To determine the size of each annual payment for a loan that will be repaid in equal installments at the end of each year, we can use the formula for the annuity payment for a fixed loan. The formula to calculate the annual payment (PMT) is given by:
\[ PMT = \frac{P \cdot r}{1 - (1 + r)^{-n}} \]
Where:
- \(P\) is the principal amount (the initial loan amount),
- \(r\) is the interest rate per period (as a decimal),
- \(n\) is the total number of payments.
In this case:
- \(P = 100,000\)
- \(r = 10% = 0.10\)
- \(n = 5\)
Now, we can substitute the values into the formula:
\[ PMT = \frac{100,000 \cdot 0.10}{1 - (1 + 0.10)^{-5}} \]
First, calculate \((1 + r)^{-n}\):
\[ 1 + 0.10 = 1.10 \] \[ (1 + 0.10)^{-5} = 1.10^{-5} \approx 0.62092 \]
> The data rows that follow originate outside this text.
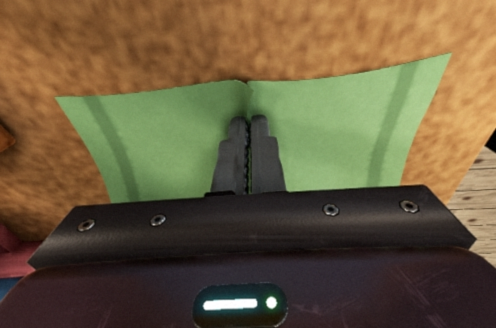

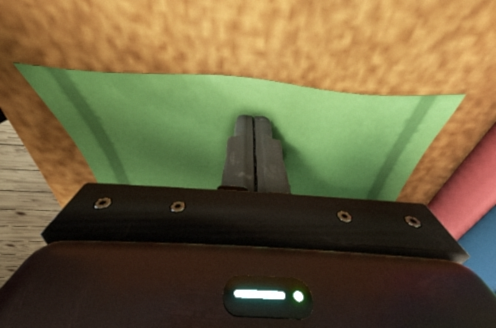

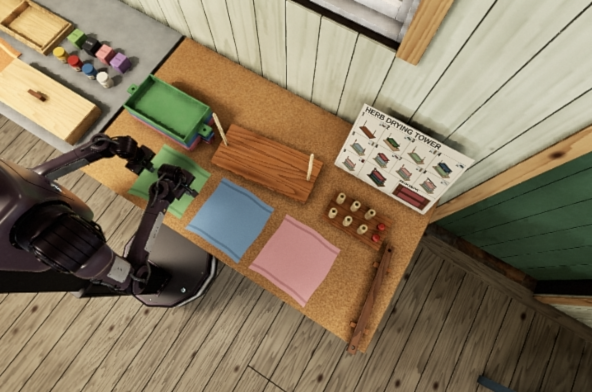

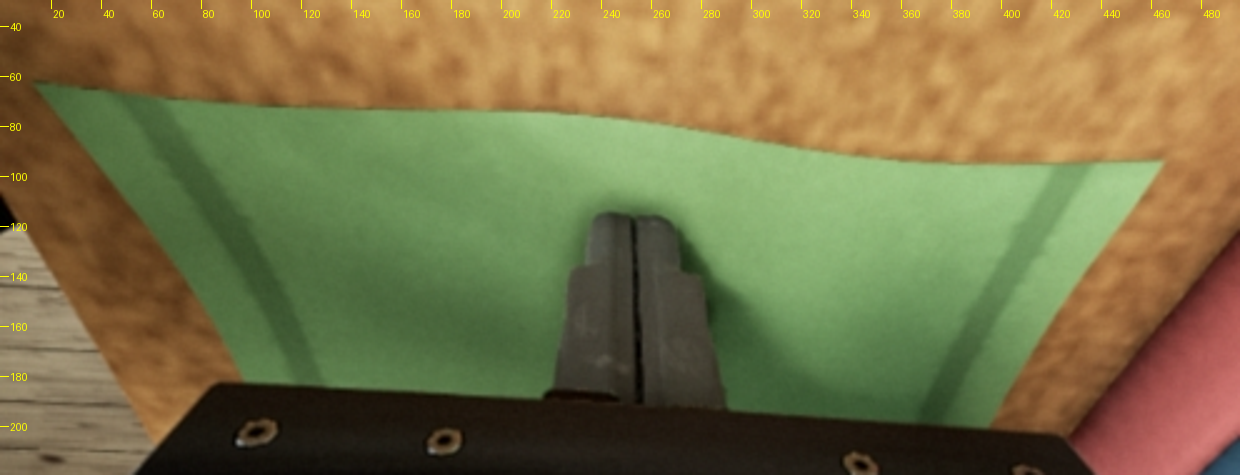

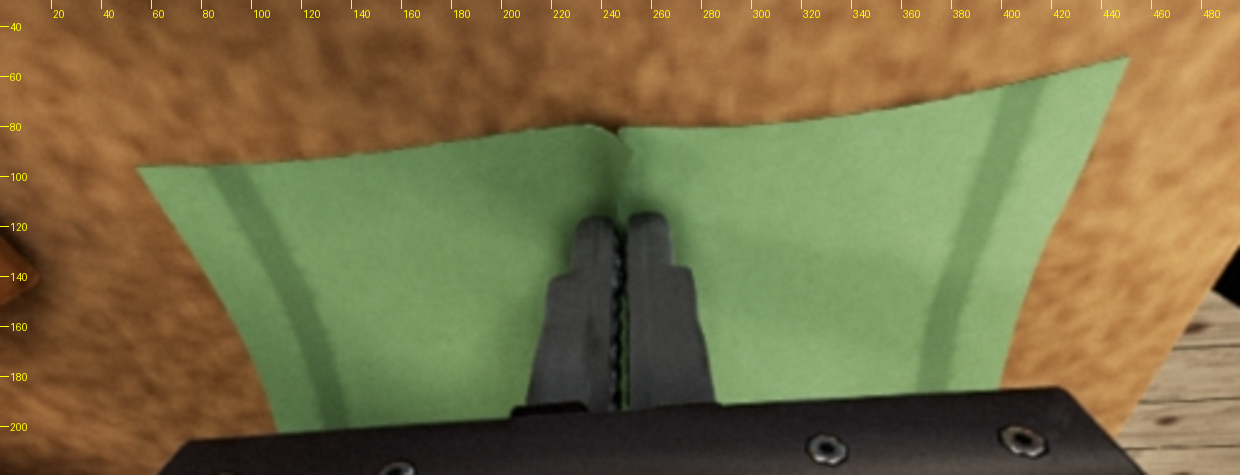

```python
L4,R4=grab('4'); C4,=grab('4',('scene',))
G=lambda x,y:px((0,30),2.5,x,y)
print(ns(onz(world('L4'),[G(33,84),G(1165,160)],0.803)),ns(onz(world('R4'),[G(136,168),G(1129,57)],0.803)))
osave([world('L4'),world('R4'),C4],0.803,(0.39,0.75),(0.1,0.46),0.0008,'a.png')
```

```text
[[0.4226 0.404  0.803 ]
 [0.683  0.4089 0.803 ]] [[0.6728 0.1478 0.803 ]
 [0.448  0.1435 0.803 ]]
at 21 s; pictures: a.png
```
Now, we calculate \(1 - (1 + r)^{-n}\):
\[ 1 - 0.62092 \approx 0.37908 \]
Now substitute this value back into the payment formula:
\[ PMT = \frac{100,000 \cdot 0.10}{0.37908} \approx \frac{10,000}{0.37908} \approx 26,417.41 \]
Thus, each annual payment must be approximately Br. 26,417.41.